「永遠の化学物質」と呼ばれるPFASは、米国では広く飲料水に含まれており、取り除くのは極めて難しい。しかし、PFASは精巣がんや早産などの重篤な健康問題を引き起こす可能性が指摘されている。(PHOTOGRAPH BY THEA TRAFF, THE NEW YORK TIMES/REDUX)

米環境保護局(EPA)は2024年4月10日、飲料水に含まれる有機フッ素化合物「PFAS(ピーファス)」(ペルフルオロアルキル化合物およびポリフルオロアルキル化合物)に対する初の規制を発表した。PFASは環境にいつまでも残留するため「永遠の化学物質」と呼ばれる。

EPAによると、新たな規制は、体内に蓄積して多くの健康問題を引き起こすことが知られている6種類のPFASから、1億人もの米国人を守ることにつながるという。PFASとの関連が指摘される健康問題には、腎臓がんや精巣がん、妊娠高血圧症候群、早産、肝臓および免疫系の疾患が含まれる。

「この決定を歓迎します」と語るのは、米シンシナティ大学環境遺伝学センター所長のスーザン・M・ピニー氏だ。「PFASが健康に与える影響についてわれわれが知っていることを踏まえると、これは妥当な措置と言えます」

だが公衆衛生の専門家らは、規制を支持する一方で、PFASを飲料水から取り除くのは一筋縄ではいかないだろうと指摘する。また、水道利用者に処理費用の負担がかかる可能性もある。

新たな規制を巡る今後の展開について、またこれが人々にとって何を意味するのかを以下にまとめた。

水道水の浄化には何が必要?

新たな規制のデメリットは、年間15億〜38億ドル(約2300億〜5900億円)かかると言われている導入コストだ。米国のすべての公共水道システムは、EPAが指定する6種類のPFASの検査を3年以内に行い、その濃度を新たな全米基準値まで5年以内に下げるよう求められる。

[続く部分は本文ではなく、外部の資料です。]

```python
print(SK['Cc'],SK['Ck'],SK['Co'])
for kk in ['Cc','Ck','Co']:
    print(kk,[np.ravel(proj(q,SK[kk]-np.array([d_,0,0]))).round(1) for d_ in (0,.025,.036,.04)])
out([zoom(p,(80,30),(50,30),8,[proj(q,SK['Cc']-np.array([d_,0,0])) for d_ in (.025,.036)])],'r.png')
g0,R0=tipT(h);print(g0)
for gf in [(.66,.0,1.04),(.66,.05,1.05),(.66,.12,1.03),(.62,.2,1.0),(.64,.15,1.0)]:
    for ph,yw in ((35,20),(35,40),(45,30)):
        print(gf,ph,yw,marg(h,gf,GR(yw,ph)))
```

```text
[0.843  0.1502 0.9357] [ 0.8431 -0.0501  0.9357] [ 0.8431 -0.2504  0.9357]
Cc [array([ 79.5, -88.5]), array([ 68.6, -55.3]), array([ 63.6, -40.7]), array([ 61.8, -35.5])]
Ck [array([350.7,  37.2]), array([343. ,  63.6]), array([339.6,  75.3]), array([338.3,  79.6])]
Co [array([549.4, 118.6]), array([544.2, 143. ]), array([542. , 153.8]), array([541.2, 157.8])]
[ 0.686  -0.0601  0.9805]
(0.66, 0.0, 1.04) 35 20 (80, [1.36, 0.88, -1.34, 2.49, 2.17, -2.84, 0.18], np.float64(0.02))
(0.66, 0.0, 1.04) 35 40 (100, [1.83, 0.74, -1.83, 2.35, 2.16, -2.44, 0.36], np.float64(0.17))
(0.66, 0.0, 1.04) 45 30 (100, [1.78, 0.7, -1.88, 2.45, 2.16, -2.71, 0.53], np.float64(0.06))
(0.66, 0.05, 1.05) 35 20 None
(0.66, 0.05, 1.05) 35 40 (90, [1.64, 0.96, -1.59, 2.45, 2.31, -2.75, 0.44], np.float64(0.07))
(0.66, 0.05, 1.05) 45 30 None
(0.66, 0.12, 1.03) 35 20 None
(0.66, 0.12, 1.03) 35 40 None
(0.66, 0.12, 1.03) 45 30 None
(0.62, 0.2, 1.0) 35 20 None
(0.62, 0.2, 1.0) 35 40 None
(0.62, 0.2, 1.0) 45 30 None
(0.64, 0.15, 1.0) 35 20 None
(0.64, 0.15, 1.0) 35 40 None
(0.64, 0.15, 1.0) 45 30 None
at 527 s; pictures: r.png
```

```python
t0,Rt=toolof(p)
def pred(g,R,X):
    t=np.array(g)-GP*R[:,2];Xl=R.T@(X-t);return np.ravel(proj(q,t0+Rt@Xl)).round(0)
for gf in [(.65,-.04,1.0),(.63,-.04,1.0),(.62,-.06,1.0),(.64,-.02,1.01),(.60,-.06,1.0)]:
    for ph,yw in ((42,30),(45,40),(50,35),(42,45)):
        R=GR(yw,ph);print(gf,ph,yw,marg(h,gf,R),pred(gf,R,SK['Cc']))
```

なかでも毒性の強いPFOS(ペルフルオロオクタンスルホン酸、ピーフォス)とPFOA(パーフルオロオクタン酸、ピーフォア)は基準値を1リットルあたり4ナノグラム(ナノは10億分の1)とした(編注:日本の暫定基準値はPFOSとPFOAの合算で同50ナノグラム)。

EPAの推定では、全米に6万6000ある公共水道システムの6〜10%が、新規制に合わせてインフラを更新しなければならない可能性がある。すでに11の州がPFASの濃度に制限を設けているが、それらが新たな全米基準を超えている場合、多くの州がさらなるシステムの変更を求められることになる。

ピニー氏によると、最初に取り組むべき課題は、汚染源を特定し、PFASが水系に入るのを防ぐことだという。これは、すでに汚染されている水からPFASを除去するのに比べて対策しやすく、費用も安く済む。

今後は多くの施設が、粒状活性炭、イオン交換、逆浸透浄水システムといった、効果が証明されている一方でコストのかかる処理法を採用しなければならないだろう。

米国の一般的な浄水施設にはすでに、水中にある固形物を取り除く凝集・沈殿処理、重金属などの物質を取り除く高度浄水処理、有害な微生物を除去する塩素処理といったプロセスが導入されている。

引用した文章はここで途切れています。